Les participants ont également procédé à l’examen et à la validation de plusieurs documents structurants, notamment les termes de référence pour la coordination interne du secteur santé, les standards opérationnels de prise en charge médicale des VBG ainsi que les outils de gestion de l’information et de certification médico-légale. Par ailleurs, la validation concertée des indicateurs clés relatifs aux VBG constitue une avancée importante, ces indicateurs devant être progressivement intégrés dans le DHIS2 afin d’améliorer le suivi des services et l’analyse des tendances nationales.

En parallèle, une mission de renforcement des capacités a été mise en place pour former un noyau national de formateurs issus de la Direction de l’Information Sanitaire, de la Direction de la Santé de la Mère et de l’Enfant et de l’Institut National de Santé Publique de Djibouti, ainsi que des partenaires sectoriels impliqués dans la prise en charge et le référencement des survivantes.
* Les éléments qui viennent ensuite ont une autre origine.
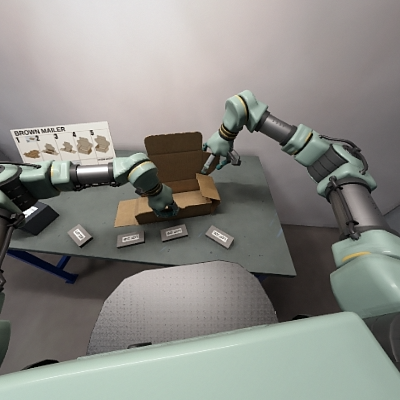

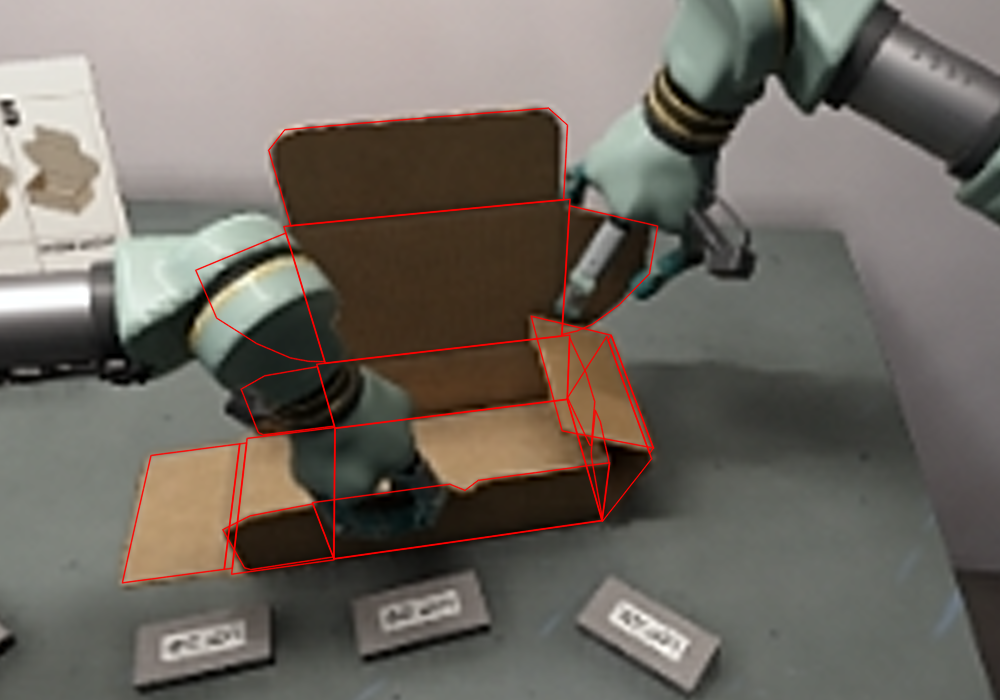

Cette approche, fondée sur un modèle de formation en cascade combinant sessions théoriques, exercices pratiques et accompagnement technique, vise à garantir une appropriation durable du système intégré DHIS2–GBVIMS-Santé et à harmoniser la collecte, l’analyse et l’utilisation des données à travers l’ensemble des structures concernées.

Dans ce dispositif, le Ministère de la Santé assure la gouvernance nationale de la plateforme intégrée et veille à la sécurité, à la confidentialité et à la souveraineté des données, tandis que la Direction de l’Information Sanitaire, avec l’appui de la DSME et de l’INSPD, assure l’administration opérationnelle du système, la gestion des accès, l’analyse des données et la production de rapports destinés à éclairer la planification sanitaire et les décisions stratégiques. Les structures de santé, les services de la gendarmerie nationale, la cellule d’écoute de l’Union Nationale des Femmes de Djibouti ainsi que l’Agence Nationale des Personnes Vivant avec Handicap contribuent également à l’enregistrement et au suivi des cas, dans le respect strict des principes de confidentialité et de protection des survivantes.

En consolidant les systèmes d’information et en renforçant les capacités des acteurs impliqués, l’intégration du GBVIMS-Santé dans le DHIS2 marque une avancée importante vers une gouvernance plus efficace des données sur les violences basées sur le genre. Cette initiative permettra d’améliorer la coordination entre les services impliqués dans la prise en charge des survivantes, de mieux analyser les tendances et d’orienter les politiques publiques vers des interventions plus adaptées aux besoins des femmes et des filles, contribuant ainsi à renforcer la réponse nationale face aux violences basées sur le genre à Djibouti.